Nature versus Nurture
The story explores the old debate about whether people are what they are because of certain innate qualities (nature) or because they are shaped by the environment in which they live (nurture). The latter is clearly the case. Isabel, for example, is presented as a product of her environment. Bateman believes that "no city in the world could have produced her but Chicago." Bateman and Edward, before Edward leaves for Tahiti, are also products of their environment. Their values and ambitions have been entirely shaped by the big city environment in which they were raised. Chicago is presented as the most important city in America. Although it is crowded, full of traffic and noise, Bateman does not regard this as a disadvantage. On the contrary, he sees it as the embodiment of a strong collective will to develop the city industrially and so create the kind of wealth that his family, as well as Isabel's, enjoys.

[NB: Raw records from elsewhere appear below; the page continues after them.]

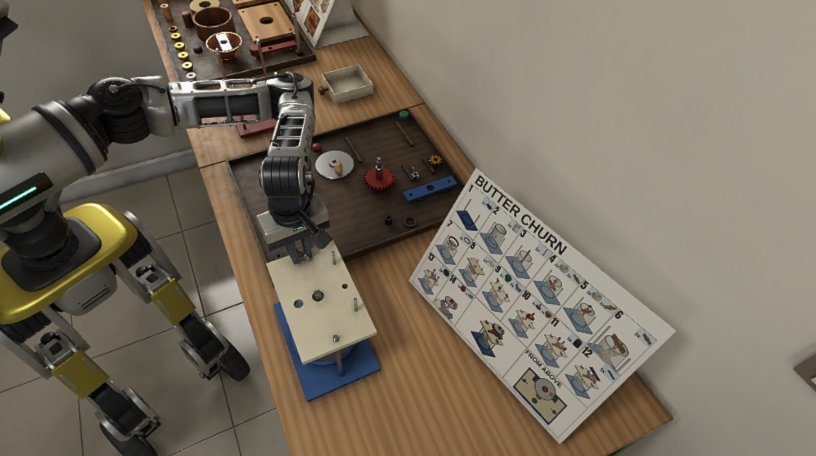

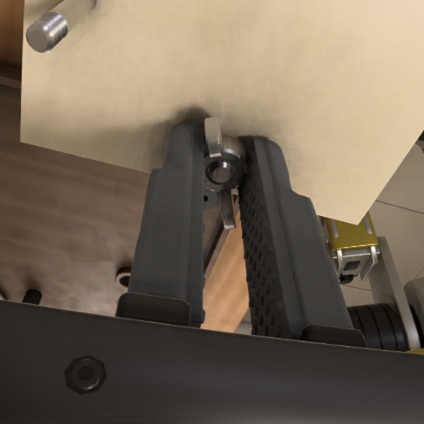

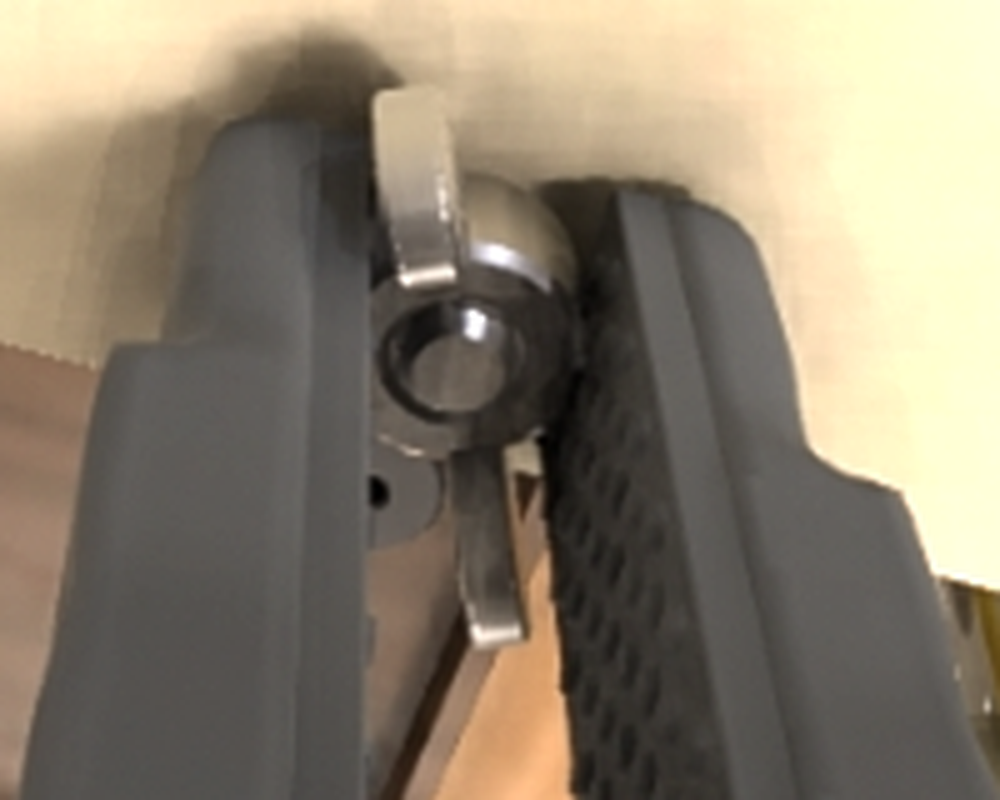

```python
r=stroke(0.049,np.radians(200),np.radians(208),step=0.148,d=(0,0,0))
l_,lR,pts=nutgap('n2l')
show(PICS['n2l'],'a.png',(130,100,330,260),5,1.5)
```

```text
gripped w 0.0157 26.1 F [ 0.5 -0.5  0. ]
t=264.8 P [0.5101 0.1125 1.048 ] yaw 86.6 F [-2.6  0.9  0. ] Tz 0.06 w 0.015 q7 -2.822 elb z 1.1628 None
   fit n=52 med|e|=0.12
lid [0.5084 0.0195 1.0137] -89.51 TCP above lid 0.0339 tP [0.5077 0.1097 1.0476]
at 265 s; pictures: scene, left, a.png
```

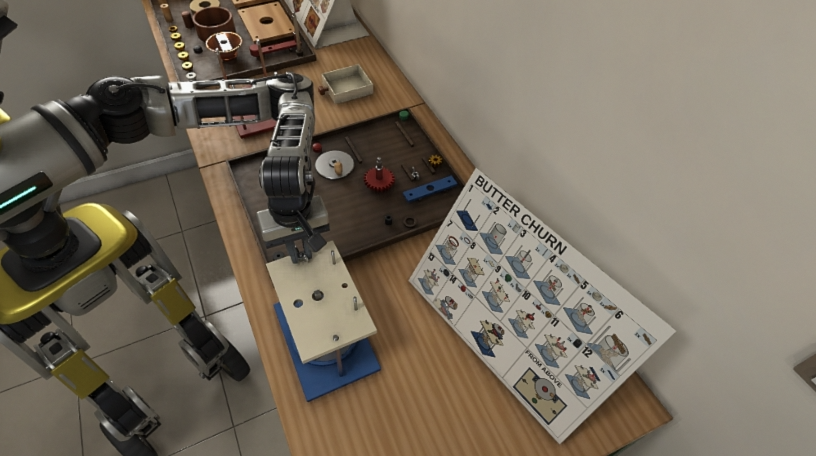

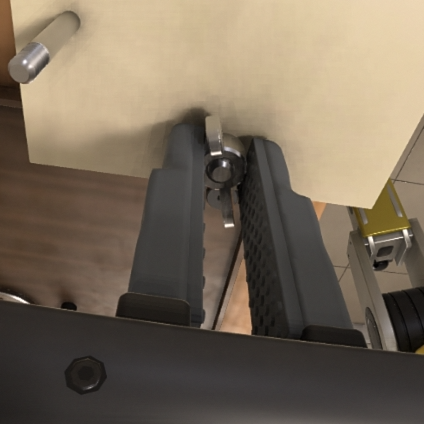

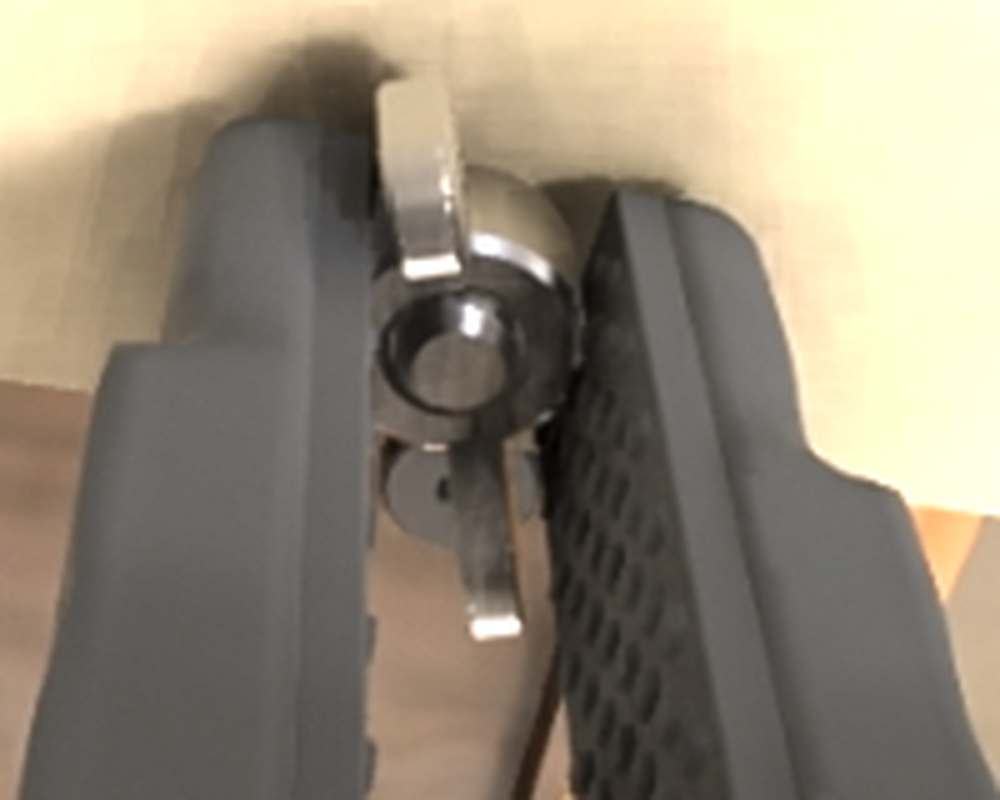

It is because of the importance of environment in molding character that Edward undergoes such a profound change after arriving in Tahiti. At first he is the quintessential American, full of plans to bring the blessings of industrial and technological development to a backward portion of the world. But after a while, the climate, the beauty of the island, and the easygoing, relaxed people all work to change him.
Topics for Further Study
- Which is more important in shaping a person's personality: his genetic inheritance or his social environment? In other words, is "nurture" more important than "nature," as the story would seem to suggest? If so, are people no more than the products of their environment? How might you be different had you grown up in a different environment?
- Research the topic of intercultural marriage. What are some of the problems typically encountered by people marrying someone from a different culture?
- Do you think that Edward made the right choice or is Bateman right in thinking that he is wasting his life? Can their different sets of values be reconciled, or must a person always choose one or the other? Can one have what Edward wants—beauty, truth, and goodness—as well as the material values of American life?
- Research the effects of the French colonization of Tahiti and other South Sea islands. What were the effects of colonialism? Were the islands helped or hindered by it? What role do the French play in French Polynesia today?
- In 1995 and 1996, there were riots in Tahiti over the issue of French nuclear testing in the region, which had been going on since 1966. Research this issue. What were the rights and wrongs involved?
Style
Irony
The title of the story "The Fall of Edward Barnard," is ironic. A statement is ironic if its real meaning is different from the one that is asserted on the surface. In this story, the irony unfolds gradually. When the name of Edward Barnard is first mentioned on Bateman's return to Chicago, Bateman's face darkens, and he says to his father, "I'd sooner not speak about him, Dad." At this point the reader has every reason to suppose that something bad has indeed befallen Edward Barnard. But as the hints unfold in Edward's letters, the reader begins to question whether something else may be the case.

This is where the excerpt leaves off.